Disebutkan, kasus paling mutakhir, di mana pengusaha Hartati Murdaya diduga menjadi korban pemerasan oleh oknum bupati, adalah contoh konkret bahwa hukum tidak ditegakkan demi melindungi investasi. Pemerintah daerah butuh investasi untuk mengembangkan daerahnya, sehingga seharusnya investor dilindungi, bukannya malah dipersulit, apalagi diperas.
''Masalah yang perlu dijawab adalah mengapa investor dalam negeri yang memajukan daerah yang diduga menjadi korban pemerasan penguasa, malah dituduh menyuap? Inilah dilema pengusaha yang berniat baik memajukan daerah, malah diganjal oleh perilaku birokrat di daerah,'' katanya.
Menurut Monang Tobing, laporan WEF yang menempatkan daya saing Indonesia jauh di bawah Malaysia dan Singapura tersebut adalah pukulan telak, karena program reformasi birokrasi dan debottlenecking (menghilangkan hambatan dunia usaha) yang terus digembar-gemborkan pemerintah tidak menunjukkan hasil optimal.
Dikatakan, sebenarnya reformasi birokrasi sudah digulirkan terus menerus sejak tahun 2007, tetapi perubahan belum banyak terlihat. Birokrasi masih menjadi masalah, prinsip-prinsip dan nilai-nilai birokrasi dalam implementasi otonomi daerah masih terabaikan. Praktik korupsi merajalela, jabatan dimanfaatkan untuk kepentingan mengeruk keuntungan pribadi, keluarga, dan kelompok.
''Birokrasi dan ketidakpastian hukum menjadi faktor utama hambatan perkembangan ekonomi daerah. Sebagai contoh, luasan ijin lahan bagi kepentingan investasi yang berubah-berubah karena adanya berbagai peraturan baru yang diterbitkan, menimbulkan ketidakpastian usaha bagi para investor. Tidak hanya itu, pengurusan surat-surat ijin tersebut juga harus melalui lapisan birokrasi yang bertumpuk,dan berbelit,'' kata Monang Tobing.

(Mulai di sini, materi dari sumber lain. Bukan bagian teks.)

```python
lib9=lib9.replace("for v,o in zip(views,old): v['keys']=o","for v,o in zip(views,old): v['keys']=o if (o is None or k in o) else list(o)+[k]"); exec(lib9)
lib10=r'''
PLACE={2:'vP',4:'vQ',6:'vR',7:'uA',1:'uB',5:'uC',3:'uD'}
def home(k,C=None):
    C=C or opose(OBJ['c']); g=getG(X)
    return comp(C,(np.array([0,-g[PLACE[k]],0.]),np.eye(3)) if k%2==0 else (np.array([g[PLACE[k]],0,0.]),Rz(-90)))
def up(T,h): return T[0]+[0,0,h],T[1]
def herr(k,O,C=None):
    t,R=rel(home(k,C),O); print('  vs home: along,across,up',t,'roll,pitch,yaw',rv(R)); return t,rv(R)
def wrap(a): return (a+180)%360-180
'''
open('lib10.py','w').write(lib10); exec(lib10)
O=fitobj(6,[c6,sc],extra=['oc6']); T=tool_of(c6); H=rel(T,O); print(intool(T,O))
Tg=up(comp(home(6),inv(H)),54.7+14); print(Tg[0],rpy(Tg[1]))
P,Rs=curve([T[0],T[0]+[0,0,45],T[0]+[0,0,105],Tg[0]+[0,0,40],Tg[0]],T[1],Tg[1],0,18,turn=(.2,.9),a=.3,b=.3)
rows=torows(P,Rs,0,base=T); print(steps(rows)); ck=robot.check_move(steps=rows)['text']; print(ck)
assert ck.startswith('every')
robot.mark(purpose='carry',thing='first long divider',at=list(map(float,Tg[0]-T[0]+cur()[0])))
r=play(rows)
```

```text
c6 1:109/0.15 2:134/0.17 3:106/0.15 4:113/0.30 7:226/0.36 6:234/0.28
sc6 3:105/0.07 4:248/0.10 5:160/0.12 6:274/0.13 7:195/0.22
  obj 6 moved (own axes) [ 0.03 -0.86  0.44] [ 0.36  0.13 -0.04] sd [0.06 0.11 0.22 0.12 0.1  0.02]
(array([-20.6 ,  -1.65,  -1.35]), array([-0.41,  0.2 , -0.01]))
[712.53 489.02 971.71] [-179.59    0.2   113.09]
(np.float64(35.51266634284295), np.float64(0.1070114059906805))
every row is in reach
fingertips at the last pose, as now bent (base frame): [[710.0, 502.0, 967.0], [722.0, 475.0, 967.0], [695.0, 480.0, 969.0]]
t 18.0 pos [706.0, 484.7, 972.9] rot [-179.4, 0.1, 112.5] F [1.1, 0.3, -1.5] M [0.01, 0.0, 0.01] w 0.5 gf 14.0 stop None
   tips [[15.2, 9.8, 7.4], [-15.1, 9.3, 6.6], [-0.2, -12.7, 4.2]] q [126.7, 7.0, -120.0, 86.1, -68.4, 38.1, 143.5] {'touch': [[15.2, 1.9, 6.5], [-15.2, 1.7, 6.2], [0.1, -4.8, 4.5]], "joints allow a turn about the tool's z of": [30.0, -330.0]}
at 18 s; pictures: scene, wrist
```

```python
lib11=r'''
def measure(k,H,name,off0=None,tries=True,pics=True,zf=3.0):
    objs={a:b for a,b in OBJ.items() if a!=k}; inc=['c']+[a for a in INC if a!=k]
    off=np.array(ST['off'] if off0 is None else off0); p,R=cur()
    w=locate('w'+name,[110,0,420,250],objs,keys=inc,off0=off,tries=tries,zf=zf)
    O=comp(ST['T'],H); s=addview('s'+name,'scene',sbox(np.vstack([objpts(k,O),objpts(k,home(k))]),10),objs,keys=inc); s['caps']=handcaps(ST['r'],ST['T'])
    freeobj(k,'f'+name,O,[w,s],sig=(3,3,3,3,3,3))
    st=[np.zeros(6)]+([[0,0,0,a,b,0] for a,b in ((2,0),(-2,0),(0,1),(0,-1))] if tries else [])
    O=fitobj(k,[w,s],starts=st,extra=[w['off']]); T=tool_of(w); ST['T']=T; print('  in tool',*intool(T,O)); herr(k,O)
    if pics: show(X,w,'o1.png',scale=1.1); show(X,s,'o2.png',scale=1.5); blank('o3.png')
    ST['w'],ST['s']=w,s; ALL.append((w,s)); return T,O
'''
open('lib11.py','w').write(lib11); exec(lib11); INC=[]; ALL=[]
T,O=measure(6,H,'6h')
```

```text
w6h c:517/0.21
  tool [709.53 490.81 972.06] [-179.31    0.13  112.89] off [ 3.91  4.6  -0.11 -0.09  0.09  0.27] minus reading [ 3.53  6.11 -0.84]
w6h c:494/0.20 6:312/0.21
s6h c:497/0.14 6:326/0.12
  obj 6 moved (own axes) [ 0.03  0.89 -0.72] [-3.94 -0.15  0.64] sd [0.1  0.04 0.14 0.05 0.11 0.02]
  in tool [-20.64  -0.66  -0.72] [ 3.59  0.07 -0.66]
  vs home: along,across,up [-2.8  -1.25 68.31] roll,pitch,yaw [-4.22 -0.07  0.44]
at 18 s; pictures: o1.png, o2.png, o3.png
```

Hal ini semakin membuat investor terpuruk, dan sangat dirugikan. Mereka telah berupaya untuk memajukan daerah tersebut, namun hanya dijadikan sapi perah. Kalau keadaan ini terus berlanjut, investor dalam negeri akan lari ke negara tetangga yang memiliki iklim investasi lebih kondusif dan pasti.
Laporan World Investment Report yang dirilis setiap tahun juga menunjukkan bahwa investor lebih tertarik untuk melakukan penanaman modal di negara yang telah memiliki kemapanan sistem pelayanan dan jaminan kepastian hukum. Motivasi investor dalam melakukan kegiatan penanaman modal sangat ditentukan oleh enam faktor yang meliputi, kondisi politk dan keamanan stabil, tata kelola pemerintahan dan sistem pencegahan korupsi, legal framework dan rule of law, pangsa pasar dan prospek pertumbuhan ekonomi, upah tenaga kerja yang sebanding dengan tingkat produktivitas (wedge adjusted productivity oflabor), dan ketersediaan infrastruktur yang memadai.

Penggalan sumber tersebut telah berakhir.